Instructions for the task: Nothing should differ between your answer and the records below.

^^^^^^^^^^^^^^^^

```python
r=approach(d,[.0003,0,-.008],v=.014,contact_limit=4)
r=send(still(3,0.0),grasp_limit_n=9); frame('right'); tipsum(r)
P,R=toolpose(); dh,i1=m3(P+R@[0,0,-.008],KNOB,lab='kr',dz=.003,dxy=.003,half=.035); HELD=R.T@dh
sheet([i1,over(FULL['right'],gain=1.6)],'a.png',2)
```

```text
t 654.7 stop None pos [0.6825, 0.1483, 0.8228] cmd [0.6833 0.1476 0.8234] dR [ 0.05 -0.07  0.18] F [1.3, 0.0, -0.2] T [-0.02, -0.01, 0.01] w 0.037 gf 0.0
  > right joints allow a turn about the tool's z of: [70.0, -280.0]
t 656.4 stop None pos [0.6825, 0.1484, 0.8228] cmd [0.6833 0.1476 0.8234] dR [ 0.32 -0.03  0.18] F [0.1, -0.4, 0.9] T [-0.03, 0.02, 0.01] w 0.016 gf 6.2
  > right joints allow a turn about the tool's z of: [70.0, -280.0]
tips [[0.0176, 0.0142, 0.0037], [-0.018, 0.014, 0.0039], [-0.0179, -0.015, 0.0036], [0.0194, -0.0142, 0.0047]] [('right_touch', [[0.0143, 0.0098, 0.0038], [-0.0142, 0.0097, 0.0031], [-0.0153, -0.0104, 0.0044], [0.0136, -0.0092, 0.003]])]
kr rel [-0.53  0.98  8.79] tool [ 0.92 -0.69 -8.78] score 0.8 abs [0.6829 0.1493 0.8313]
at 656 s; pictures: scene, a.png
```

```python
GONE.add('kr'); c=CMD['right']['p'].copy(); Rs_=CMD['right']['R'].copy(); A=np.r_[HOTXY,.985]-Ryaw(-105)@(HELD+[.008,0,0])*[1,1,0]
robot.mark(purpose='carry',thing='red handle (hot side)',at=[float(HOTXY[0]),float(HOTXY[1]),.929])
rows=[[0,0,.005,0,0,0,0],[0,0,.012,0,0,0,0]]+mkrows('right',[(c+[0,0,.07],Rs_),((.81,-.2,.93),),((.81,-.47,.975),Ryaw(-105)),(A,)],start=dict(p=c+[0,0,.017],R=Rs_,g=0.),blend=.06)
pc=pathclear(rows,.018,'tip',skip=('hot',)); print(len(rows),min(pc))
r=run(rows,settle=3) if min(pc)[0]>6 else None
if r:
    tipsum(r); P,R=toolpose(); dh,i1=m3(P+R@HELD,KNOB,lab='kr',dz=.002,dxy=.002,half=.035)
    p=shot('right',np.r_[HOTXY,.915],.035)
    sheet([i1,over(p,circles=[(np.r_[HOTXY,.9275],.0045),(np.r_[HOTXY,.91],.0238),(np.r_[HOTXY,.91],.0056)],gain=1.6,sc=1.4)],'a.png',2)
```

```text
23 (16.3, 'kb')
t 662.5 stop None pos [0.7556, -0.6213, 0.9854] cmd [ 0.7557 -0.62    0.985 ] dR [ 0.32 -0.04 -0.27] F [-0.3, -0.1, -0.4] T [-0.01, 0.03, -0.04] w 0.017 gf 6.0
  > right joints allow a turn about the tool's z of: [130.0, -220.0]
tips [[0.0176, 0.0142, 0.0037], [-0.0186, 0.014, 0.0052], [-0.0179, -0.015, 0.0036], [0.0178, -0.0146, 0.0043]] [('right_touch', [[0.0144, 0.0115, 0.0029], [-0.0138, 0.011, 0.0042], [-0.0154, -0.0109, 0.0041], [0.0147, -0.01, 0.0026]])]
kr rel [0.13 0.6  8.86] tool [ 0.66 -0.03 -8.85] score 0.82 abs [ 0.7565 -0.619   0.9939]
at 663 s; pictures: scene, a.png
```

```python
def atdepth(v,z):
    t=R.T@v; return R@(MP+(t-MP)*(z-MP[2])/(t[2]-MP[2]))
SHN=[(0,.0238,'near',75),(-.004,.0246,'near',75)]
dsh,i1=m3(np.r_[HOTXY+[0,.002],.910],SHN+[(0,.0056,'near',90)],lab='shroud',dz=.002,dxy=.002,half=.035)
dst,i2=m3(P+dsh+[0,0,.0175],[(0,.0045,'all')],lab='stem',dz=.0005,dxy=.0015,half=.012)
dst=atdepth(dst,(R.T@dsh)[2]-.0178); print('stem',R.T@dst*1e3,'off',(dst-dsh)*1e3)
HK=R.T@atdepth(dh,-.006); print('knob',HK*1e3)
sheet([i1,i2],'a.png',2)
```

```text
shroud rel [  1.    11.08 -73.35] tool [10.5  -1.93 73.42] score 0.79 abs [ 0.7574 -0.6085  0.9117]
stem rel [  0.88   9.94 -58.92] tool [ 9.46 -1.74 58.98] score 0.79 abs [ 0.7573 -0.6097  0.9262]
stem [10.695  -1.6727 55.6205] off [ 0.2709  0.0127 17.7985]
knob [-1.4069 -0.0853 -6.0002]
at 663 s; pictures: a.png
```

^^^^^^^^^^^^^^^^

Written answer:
```python
r=approach(d,[.0003,0,-.008],v=.014,contact_limit=4)
r=send(still(3,0.0),grasp_limit_n=9); frame('right'); tipsum(r)
P,R=toolpose(); dh,i1=m3(P+R@[0,0,-.008],KNOB,lab='kr',dz=.003,dxy=.003,half=.035); HELD=R.T@dh
sheet([i1,over(FULL['right'],gain=1.6)],'a.png',2)
```

```text
t 654.7 stop None pos [0.6825, 0.1483, 0.8228] cmd [0.6833 0.1476 0.8234] dR [ 0.05 -0.07  0.18] F [1.3, 0.0, -0.2] T [-0.02, -0.01, 0.01] w 0.037 gf 0.0
  > right joints allow a turn about the tool's z of: [70.0, -280.0]
t 656.4 stop None pos [0.6825, 0.1484, 0.8228] cmd [0.6833 0.1476 0.8234] dR [ 0.32 -0.03  0.18] F [0.1, -0.4, 0.9] T [-0.03, 0.02, 0.01] w 0.016 gf 6.2
  > right joints allow a turn about the tool's z of: [70.0, -280.0]
tips [[0.0176, 0.0142, 0.0037], [-0.018, 0.014, 0.0039], [-0.0179, -0.015, 0.0036], [0.0194, -0.0142, 0.0047]] [('right_touch', [[0.0143, 0.0098, 0.0038], [-0.0142, 0.0097, 0.0031], [-0.0153, -0.0104, 0.0044], [0.0136, -0.0092, 0.003]])]
kr rel [-0.53  0.98  8.79] tool [ 0.92 -0.69 -8.78] score 0.8 abs [0.6829 0.1493 0.8313]
at 656 s; pictures: scene, a.png
```

```python
GONE.add('kr'); c=CMD['right']['p'].copy(); Rs_=CMD['right']['R'].copy(); A=np.r_[HOTXY,.985]-Ryaw(-105)@(HELD+[.008,0,0])*[1,1,0]
robot.mark(purpose='carry',thing='red handle (hot side)',at=[float(HOTXY[0]),float(HOTXY[1]),.929])
rows=[[0,0,.005,0,0,0,0],[0,0,.012,0,0,0,0]]+mkrows('right',[(c+[0,0,.07],Rs_),((.81,-.2,.93),),((.81,-.47,.975),Ryaw(-105)),(A,)],start=dict(p=c+[0,0,.017],R=Rs_,g=0.),blend=.06)
pc=pathclear(rows,.018,'tip',skip=('hot',)); print(len(rows),min(pc))
r=run(rows,settle=3) if min(pc)[0]>6 else None
if r:
    tipsum(r); P,R=toolpose(); dh,i1=m3(P+R@HELD,KNOB,lab='kr',dz=.002,dxy=.002,half=.035)
    p=shot('right',np.r_[HOTXY,.915],.035)
    sheet([i1,over(p,circles=[(np.r_[HOTXY,.9275],.0045),(np.r_[HOTXY,.91],.0238),(np.r_[HOTXY,.91],.0056)],gain=1.6,sc=1.4)],'a.png',2)
```

```text
23 (16.3, 'kb')
t 662.5 stop None pos [0.7556, -0.6213, 0.9854] cmd [ 0.7557 -0.62    0.985 ] dR [ 0.32 -0.04 -0.27] F [-0.3, -0.1, -0.4] T [-0.01, 0.03, -0.04] w 0.017 gf 6.0
  > right joints allow a turn about the tool's z of: [130.0, -220.0]
tips [[0.0176, 0.0142, 0.0037], [-0.0186, 0.014, 0.0052], [-0.0179, -0.015, 0.0036], [0.0178, -0.0146, 0.0043]] [('right_touch', [[0.0144, 0.0115, 0.0029], [-0.0138, 0.011, 0.0042], [-0.0154, -0.0109, 0.0041], [0.0147, -0.01, 0.0026]])]
kr rel [0.13 0.6  8.86] tool [ 0.66 -0.03 -8.85] score 0.82 abs [ 0.7565 -0.619   0.9939]
at 663 s; pictures: scene, a.png
```

```python
def atdepth(v,z):
    t=R.T@v; return R@(MP+(t-MP)*(z-MP[2])/(t[2]-MP[2]))
SHN=[(0,.0238,'near',75),(-.004,.0246,'near',75)]
dsh,i1=m3(np.r_[HOTXY+[0,.002],.910],SHN+[(0,.0056,'near',90)],lab='shroud',dz=.002,dxy=.002,half=.035)
dst,i2=m3(P+dsh+[0,0,.0175],[(0,.0045,'all')],lab='stem',dz=.0005,dxy=.0015,half=.012)
dst=atdepth(dst,(R.T@dsh)[2]-.0178); print('stem',R.T@dst*1e3,'off',(dst-dsh)*1e3)
HK=R.T@atdepth(dh,-.006); print('knob',HK*1e3)
sheet([i1,i2],'a.png',2)
```

```text
shroud rel [  1.    11.08 -73.35] tool [10.5  -1.93 73.42] score 0.79 abs [ 0.7574 -0.6085  0.9117]
stem rel [  0.88   9.94 -58.92] tool [ 9.46 -1.74 58.98] score 0.79 abs [ 0.7573 -0.6097  0.9262]
stem [10.695  -1.6727 55.6205] off [ 0.2709  0.0127 17.7985]
knob [-1.4069 -0.0853 -6.0002]
at 663 s; pictures: a.png
```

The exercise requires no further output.